Хоть мы и были похожи, как две капельки, Ольга – скептик, живёт разумом, всегда и всё делит на «да» и «нет», на чёрное и белое. А я живу чувствами, ищу полутона. Ольга, посмотрев на проблему, выдаёт, как компьютер, решение, рецепт, дальнейший путь к действию. Я долго думаю, прежде чем что-то предпринять. Ольга не любит неизвестности и ожидания, она всегда действует, а я, сделав почти всё, могу остановиться. Начиная какую-нибудь авантюру, Ольга шла до конца, а я трусила. И когда плоды наших действий готовы были упасть нам в руки, как перезрелый плод, я останавливалась и начинала терзать сестру вопросами: «Зачем нам это надо?» Ответа, как правило, не было. А я всё равно пыталась отговорить Ольгу от дальнейших действий.
***
Отговорить Ольгу от дальнейших действий было невозможно.
– Юлька ни тебе, ни мне не нравится. Слишком много о себе воображает! Надо её проучить. И ничего не значит, что Юра тебе не нравится, ты же не замуж за него собралась!
– Да не хочу я его отбивать! А о чём я буду с ним разговаривать?
– Это мы придумаем после.
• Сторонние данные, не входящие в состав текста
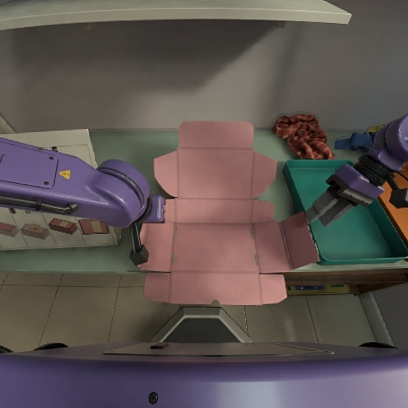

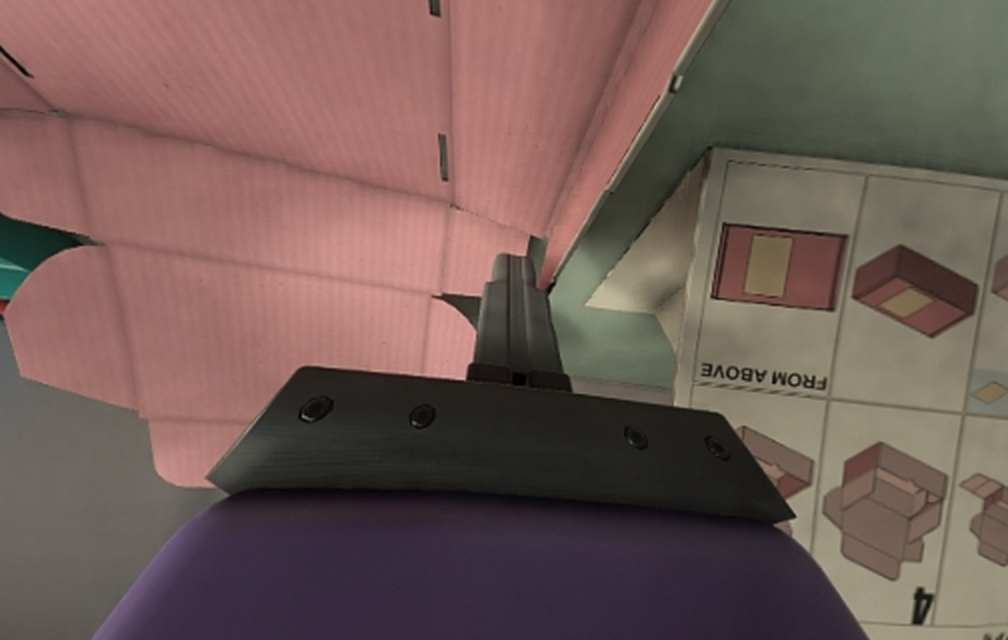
Назначь встречу для разговора, а потом придумаем, – убеждала сестра.
– А почему я? Может быть, ты вместо меня всё сделаешь, у тебя получится.
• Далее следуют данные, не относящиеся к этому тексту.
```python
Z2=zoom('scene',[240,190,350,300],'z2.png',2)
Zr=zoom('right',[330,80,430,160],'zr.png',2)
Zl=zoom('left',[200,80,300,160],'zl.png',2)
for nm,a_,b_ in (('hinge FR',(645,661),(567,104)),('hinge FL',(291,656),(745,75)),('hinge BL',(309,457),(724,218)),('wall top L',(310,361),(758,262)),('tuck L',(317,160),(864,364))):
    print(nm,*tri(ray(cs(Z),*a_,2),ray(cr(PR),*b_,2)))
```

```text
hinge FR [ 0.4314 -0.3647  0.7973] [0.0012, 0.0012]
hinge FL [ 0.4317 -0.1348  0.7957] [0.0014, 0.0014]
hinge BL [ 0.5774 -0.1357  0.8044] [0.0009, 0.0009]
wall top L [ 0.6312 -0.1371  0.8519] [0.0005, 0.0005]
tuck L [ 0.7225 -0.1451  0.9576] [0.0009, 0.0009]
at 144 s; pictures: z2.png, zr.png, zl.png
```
– На кого Юрка иногда заглядывается? На тебя!
– Но мы же похожи.
– Для него нет!
Ольга бегала по комнате и приводила кучу доводов, чтобы осуществить очередную авантюру. Перед моими глазами стояла Юлька – наша местная красавица, заводила. Уж не знаю, кто первый сказал о её красоте, я бы поспорила, но как-то так и повелось считать её красивой. Девица, как и все мы, среднего роста, худенькая – "ни в попе, ни в груди" – как говорит бабушка. Глаза у Юльки круглые, как у кошки, серые, на голове – буйные кудри, с которым не дружит расчёска. Ничего особенного, встретишь в толпе – не запомнишь, не оглянешься. Просто Юля, как староста, всегда на виду. Характер у неё – не дай бог! Всегда и во всём права только Юля, а кто поступает в разрез с её мнением – считай, потерянный человек для общества. Юлька, не задумываясь, могла обидеть любого, а потом удивлялась:
– Я никого не обижала, я просто сказала правду.
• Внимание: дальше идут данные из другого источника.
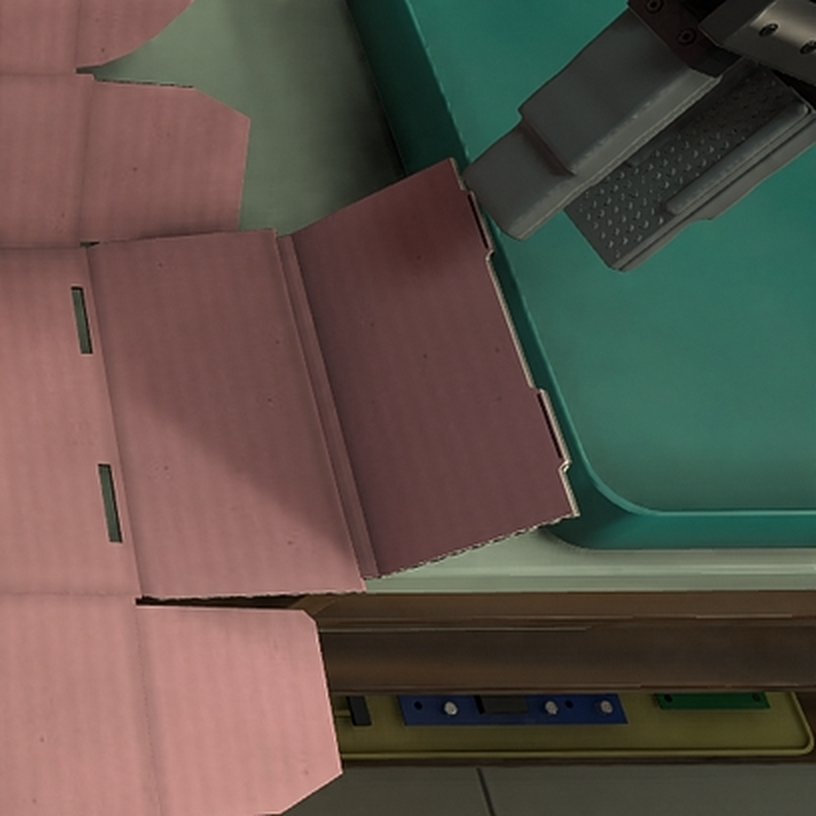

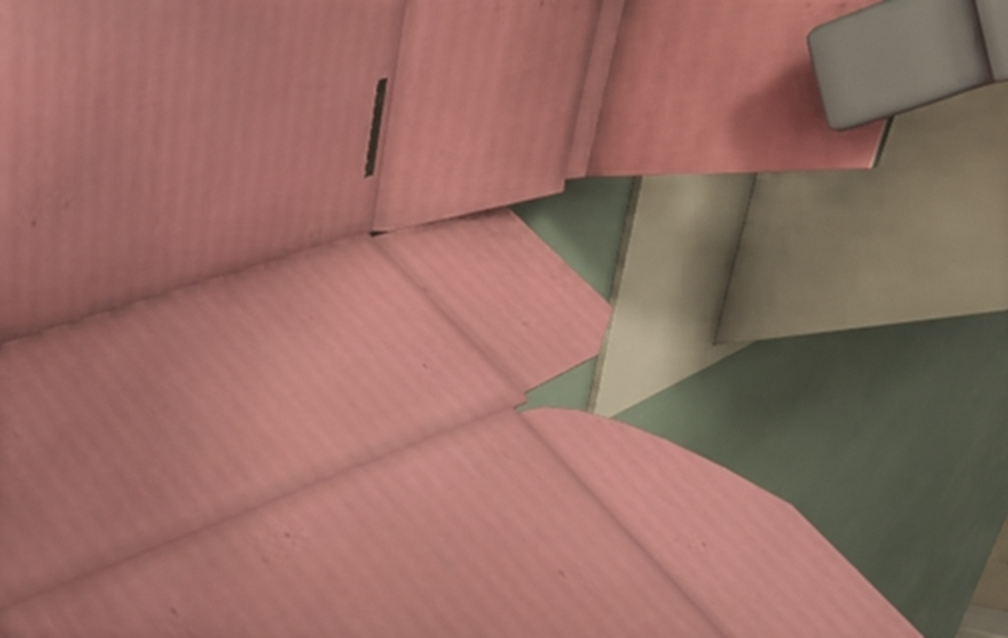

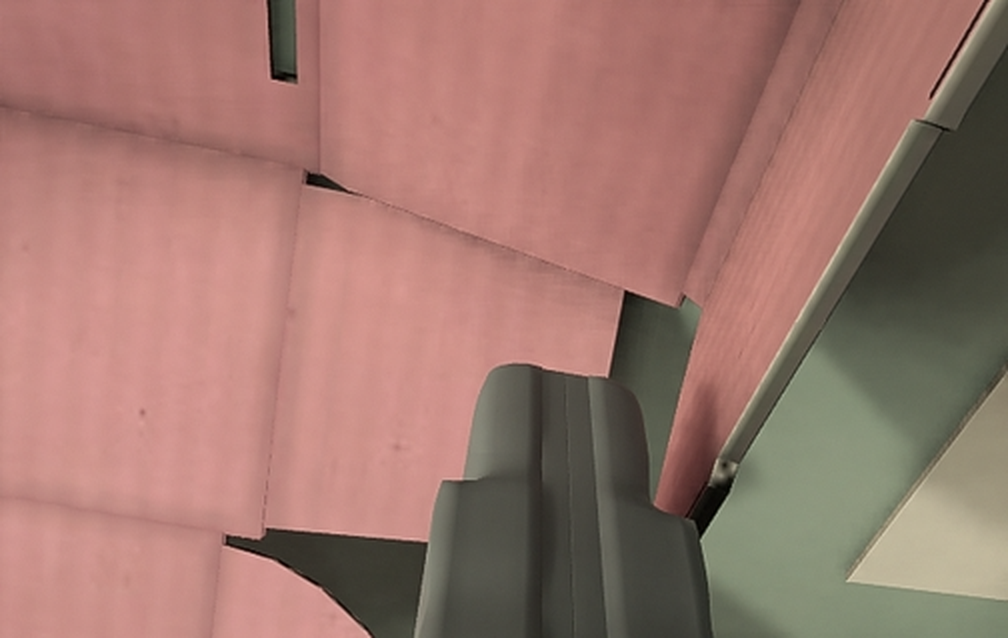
Юлькина правда всегда была жёсткой, обидной. Она не умела преподнести её, смягчить. Кому приятно услышать при всём классе, что туфли у тебя не модные, а на физкультуре ты выглядишь коровой, что вкуса у тебя нет и еще что-нибудь подобное. Не умела Юлька подойти и тихонько посоветовать, она говорила громко, чтобы все слышали и знали. Получалось так, что пример во всем – это Юля, а остальные чем-нибудь, да обделены. Нетерпеливую, не умеющую считаться с чувствами других людей, Юльку приводило в ярость неподчинение. Если Юлька чего-нибудь захочет, она будет стремиться любой ценой получить желаемое.
Совсем другое дело – Юрка: черноволосый с голубыми глазами, пушистыми усами, высокий – разговаривая с ним, приходилось закидывать голову – со спортивной фигурой. Вот уж кто действительно красавец. Так замечательно гармонировали голубые глаза с чёрными кудрями! Он – миролюбивый и терпеливый, с патологической потребностью жить в гармонии, всегда старался как-то смягчить резкие Юлькины высказывания, превратить в шутку. Но Юля прерывала его:
– Человек должен знать правду о себе!
Но мне-то Юрка был не нужен. И зачем мы всё это придумали? Почему нам не живётся тихо и спокойно? Почему всегда надо придумать какую-нибудь пакость? Что это? Гормоны? Адреналин? Самоутверждение за счёт других?
Зима выдалась настоящая – снежная, морозная. Морозы стояли такие сильные, что деревья трещали, не было видно птиц, снег хрустел под ногами и искрился на солнце радугой. Воздух был густой и холодный, от него перехватывало дыхание. Проходя небольшое расстояние от дома до школы, мы умудрялись отморозить носы, ресницы и брови покрывались пушистым инеем. Мороз стоял такой сильный, что нас освободили от школьных занятий. Получились внеплановые каникулы, которым мы были рады. От школы-то нас освободили, но гулять ведь никто не запретил! Мы пропадали на катке всем классом. Такое повышенное внимание одноклассников друг к другу было вызвано тем, что из трех классов собрали один, и мы приглядывались друг к другу, флиртовали, занимались чем угодно, только не уроками. Ежевечерние встречи на катке уже вошли в привычку или традицию. Когда заканчивался очередной хоккейный матч или тренировка, гасли большие огни и стадион освещался одним дежурным фонарём, мы выходили кататься на коньках. Лёд блестел, по краям стадиона, куда не попадал свет, был полумрак, в котором целовались парочки. Скудно освещённый каток накладывал загадочность и таинственность на лица, волновал и будоражил сердца.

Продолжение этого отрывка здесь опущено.